И сегодняшний Четвертый Бранденбургский был не просто не принадлежавшей никому Вещью в Себе. Он каким-то непостижимым образом стал частью Нынешнего События, готового длиться безвременно. Или, точнее (и еще непостижимее, потому что состоял из своих обычных частей, которые проигрывались на нормальной скорости), он вообще не имел окончания. Музыка подчинялась метроному каждой своей фразой, но сумма этих фраз измерялась не секундами или минутами. Существовал темп, но не время. Так что же это было?
«Вечность», – вынужденно ответил на этот вопрос Уилл. А ведь такие слова принадлежали к числу метафизических понятий, граничивших почти с ругательствами, которые любой приличный человек постесняется произнести даже про себя, не говоря уже о том, чтобы упомянуть на публике.
– Вечность, о, братья мои! – сказал он вслух. – Вечность… Но это же пустое слово, как ла-ла-ла!
Но сарказм, о чем он мог бы догадаться заранее, пропал совершенно втуне. Сегодня вечером это слово из двух слогов обладало не менее конкретным значением, чем столь же табуированное слово из четырех букв, пусть и принадлежавшее к другому пласту лексики. Он снова засмеялся.
– Что вас так развеселило? – спросила она.
– Вечность, – ответил он. – Хотите верьте, хотите нет, но она так же реальна, как дерьмо.
– Превосходно, – одобрительно сказала она.

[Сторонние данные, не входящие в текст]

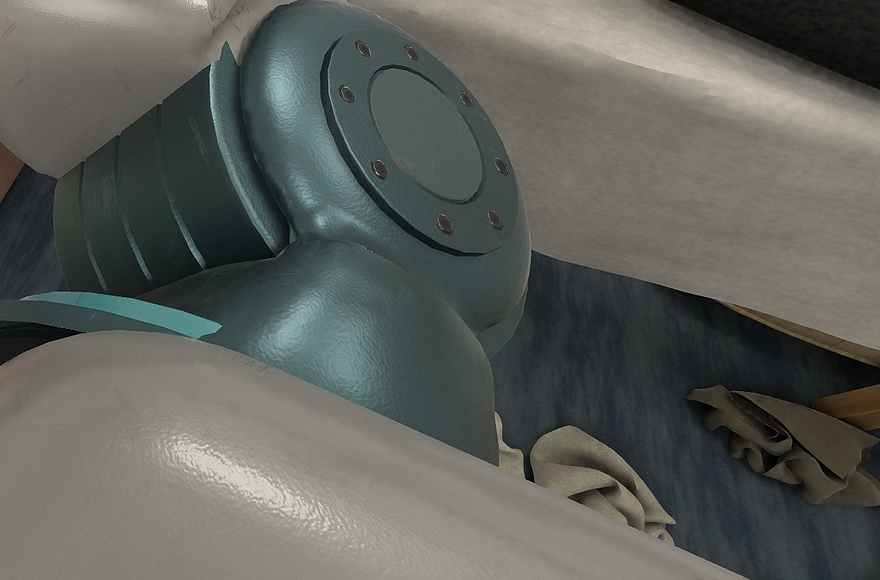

Он сидел, погруженный в неподвижное внимание, отслеживая слухом и внутренним зрением переплетенные потоки звука, переплетенные потоки столь соответствующего звуку и полностью эквивалентного ему света, которые в безвременной последовательности сменяли друг друга. И каждая фраза этой, казалось бы, заслушанной, досконально знакомой музыки становилась беспрецедентным откровением красоты, неудержимо лившейся вверх, как многоструйный фонтан, а потом переходила в очередное откровение, такое же новое и поразительное, как и предыдущее. Поток внутри потока. Поток единственной скрипки, потоки двух блок-флейт, многочисленные потоки клавесина и небольшой, но разнообразной группы струнных инструментов. Отдельные, отчетливо различимые, индивидуальные – но в то же время каждый из потоков функционально сливался с остальными и вносил свое прекрасное звучание в целое, компонентом которого был.
– Боже милостивый! – услышал он собственный шепот.